Forecast accuracy evaluation methodology

There’s more to accuracy than getting the average total load correct. A forecast can correctly predict the average total load over the 3 – 7 p.m. window while incorrectly forecasting the load shape, and in particular missing the timing of the load peak (left). The Mercury DERMS DER load forecasting tool has shown to accurately predict total average load and the shape of the load curve (right).

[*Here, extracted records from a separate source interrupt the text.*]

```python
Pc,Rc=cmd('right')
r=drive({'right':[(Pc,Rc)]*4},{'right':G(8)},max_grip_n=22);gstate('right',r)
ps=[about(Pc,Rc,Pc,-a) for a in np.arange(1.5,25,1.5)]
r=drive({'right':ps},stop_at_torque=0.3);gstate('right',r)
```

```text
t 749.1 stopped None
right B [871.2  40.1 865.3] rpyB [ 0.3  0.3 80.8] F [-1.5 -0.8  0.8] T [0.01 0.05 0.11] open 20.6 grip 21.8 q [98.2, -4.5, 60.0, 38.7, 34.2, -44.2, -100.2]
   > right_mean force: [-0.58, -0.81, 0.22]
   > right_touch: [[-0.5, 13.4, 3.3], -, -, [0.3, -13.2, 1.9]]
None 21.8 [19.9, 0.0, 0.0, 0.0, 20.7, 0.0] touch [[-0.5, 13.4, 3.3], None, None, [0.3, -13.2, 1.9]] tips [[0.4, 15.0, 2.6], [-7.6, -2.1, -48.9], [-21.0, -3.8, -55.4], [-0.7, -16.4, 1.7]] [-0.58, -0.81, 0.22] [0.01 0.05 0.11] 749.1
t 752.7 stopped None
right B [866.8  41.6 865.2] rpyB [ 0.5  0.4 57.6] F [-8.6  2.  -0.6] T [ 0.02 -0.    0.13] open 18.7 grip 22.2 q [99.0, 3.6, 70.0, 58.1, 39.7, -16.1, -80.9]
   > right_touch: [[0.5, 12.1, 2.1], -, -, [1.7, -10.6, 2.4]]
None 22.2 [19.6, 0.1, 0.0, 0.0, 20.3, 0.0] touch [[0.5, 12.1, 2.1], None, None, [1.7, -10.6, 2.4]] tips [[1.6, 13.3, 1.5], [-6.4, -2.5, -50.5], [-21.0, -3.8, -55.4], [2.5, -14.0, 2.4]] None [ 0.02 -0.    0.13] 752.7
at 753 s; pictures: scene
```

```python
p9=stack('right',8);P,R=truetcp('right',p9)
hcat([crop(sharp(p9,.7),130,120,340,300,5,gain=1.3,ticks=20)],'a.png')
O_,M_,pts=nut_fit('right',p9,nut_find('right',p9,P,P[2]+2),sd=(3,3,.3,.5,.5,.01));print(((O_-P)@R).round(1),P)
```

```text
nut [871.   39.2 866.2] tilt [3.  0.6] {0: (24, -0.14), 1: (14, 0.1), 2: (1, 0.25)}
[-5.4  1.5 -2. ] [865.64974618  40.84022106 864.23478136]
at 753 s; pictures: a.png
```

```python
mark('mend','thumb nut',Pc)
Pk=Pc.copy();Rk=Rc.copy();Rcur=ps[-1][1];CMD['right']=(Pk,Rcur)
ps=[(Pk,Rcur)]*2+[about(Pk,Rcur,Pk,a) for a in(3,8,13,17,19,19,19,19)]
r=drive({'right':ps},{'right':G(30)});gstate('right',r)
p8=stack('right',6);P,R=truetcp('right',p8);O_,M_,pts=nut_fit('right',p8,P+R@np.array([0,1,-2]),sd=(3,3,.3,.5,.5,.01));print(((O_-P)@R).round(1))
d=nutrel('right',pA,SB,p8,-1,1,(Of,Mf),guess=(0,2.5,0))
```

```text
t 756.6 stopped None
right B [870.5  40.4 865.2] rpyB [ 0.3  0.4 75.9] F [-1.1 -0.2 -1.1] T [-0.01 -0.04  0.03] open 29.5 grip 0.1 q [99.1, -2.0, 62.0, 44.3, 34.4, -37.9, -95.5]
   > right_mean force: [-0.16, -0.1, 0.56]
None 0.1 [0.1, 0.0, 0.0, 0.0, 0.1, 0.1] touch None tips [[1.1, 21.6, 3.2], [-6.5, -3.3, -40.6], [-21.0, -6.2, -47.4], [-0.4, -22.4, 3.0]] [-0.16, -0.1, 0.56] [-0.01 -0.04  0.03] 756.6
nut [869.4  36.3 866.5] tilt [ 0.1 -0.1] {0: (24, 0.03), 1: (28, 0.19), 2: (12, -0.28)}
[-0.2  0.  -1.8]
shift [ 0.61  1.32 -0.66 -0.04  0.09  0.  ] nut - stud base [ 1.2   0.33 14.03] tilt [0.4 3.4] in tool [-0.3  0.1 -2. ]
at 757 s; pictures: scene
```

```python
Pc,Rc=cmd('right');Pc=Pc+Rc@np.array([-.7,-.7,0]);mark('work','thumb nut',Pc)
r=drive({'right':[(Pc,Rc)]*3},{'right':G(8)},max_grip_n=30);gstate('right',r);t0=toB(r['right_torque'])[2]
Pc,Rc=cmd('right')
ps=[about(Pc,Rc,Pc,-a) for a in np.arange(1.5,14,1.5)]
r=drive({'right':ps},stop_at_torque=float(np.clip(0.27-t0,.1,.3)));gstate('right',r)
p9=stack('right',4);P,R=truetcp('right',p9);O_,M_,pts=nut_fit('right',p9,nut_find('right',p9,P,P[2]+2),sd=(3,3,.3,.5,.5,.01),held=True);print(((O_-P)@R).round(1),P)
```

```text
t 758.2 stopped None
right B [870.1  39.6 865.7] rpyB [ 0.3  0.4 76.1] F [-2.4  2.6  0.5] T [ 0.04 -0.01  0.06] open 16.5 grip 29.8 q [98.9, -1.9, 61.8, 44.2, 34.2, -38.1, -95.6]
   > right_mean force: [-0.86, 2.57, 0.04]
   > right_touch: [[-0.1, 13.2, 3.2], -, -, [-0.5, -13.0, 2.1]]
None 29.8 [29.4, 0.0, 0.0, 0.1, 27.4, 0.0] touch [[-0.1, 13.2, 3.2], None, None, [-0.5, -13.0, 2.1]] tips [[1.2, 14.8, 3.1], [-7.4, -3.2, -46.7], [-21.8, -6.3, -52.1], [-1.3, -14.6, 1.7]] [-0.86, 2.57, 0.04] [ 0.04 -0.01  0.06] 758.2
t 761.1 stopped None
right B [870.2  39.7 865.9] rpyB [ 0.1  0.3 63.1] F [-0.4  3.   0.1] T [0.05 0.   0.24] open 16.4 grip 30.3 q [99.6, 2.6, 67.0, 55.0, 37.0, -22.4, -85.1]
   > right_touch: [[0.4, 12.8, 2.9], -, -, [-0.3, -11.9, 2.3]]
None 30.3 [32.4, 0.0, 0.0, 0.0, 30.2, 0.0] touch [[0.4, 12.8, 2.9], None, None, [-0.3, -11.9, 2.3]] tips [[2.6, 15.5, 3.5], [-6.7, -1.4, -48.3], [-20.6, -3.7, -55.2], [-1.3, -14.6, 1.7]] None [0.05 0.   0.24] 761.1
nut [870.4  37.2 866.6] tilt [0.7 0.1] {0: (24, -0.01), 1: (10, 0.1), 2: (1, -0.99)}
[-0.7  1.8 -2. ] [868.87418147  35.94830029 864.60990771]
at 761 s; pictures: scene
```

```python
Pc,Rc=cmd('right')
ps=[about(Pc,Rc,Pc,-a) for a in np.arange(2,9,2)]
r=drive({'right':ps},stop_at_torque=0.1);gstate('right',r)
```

To measure forecasting accuracy for the summer, we rolled up these daily accuracy scores into a season-level number by taking their median over all weekdays in the summer, excluding days with demand response events. This yielded season-wide accuracy numbers for day-ahead, morning, and afternoon forecasts. Since forecasting accuracy is most valuable on days with significant load, we also produced separate accuracy numbers for the subset of days that had significant cooling load (peak daily load of at least 30 percent duty cycle).

Results and Takeaways

There are a few main takeaways from the 2018 season of forecasting results:

  • Forecasting accuracy is even higher on days with significant load; afternoon forecasts are 93.4% accurate
  • Accuracy is high across the board; in particular, afternoon forecasts are 90.6% accurate
  • Accuracy increases as the day progresses and more day-of load and temperature data is incorporated into forecasting
 

All days

High-load days

Day-ahead

85.2%

88.7%

Morning

87.8%

90.9%

Afternoon

90.6%

93.4%

Conclusion

It has been a great first year for the usage and performance of the Mercury DERMS DER load forecasting capability. It’s clear that clients are benefitting today and that our forecasting accuracy is impressive — especially for the unique and challenging nature of continually forecasting the shape, timing, and magnitude of DER load activity. As utilities and their customers continue to install connected DERs in record numbers, utilities will continue to benefit from a clearer picture of how devices under management constitute — and drive — peak load.

With our core forecasting capability in place, we continue to invest in expanding our forecasting capability to solve for additional utility needs. This includes providing flexibility forecasts, a natural extension of load forecast, which allows utility users to make informed predictions for expected and available load flexibility across multiple grid services. Another application is for continuous utility-wide or system-level forecasts — requiring a different set of data inputs but ultimately relying on the core machine learning intelligence we’ve built. We also plan to explore how our forecasting data can assist utility network operations in a more automated fashion, such as through integrations with Advanced Distribution Management Systems (ADMS).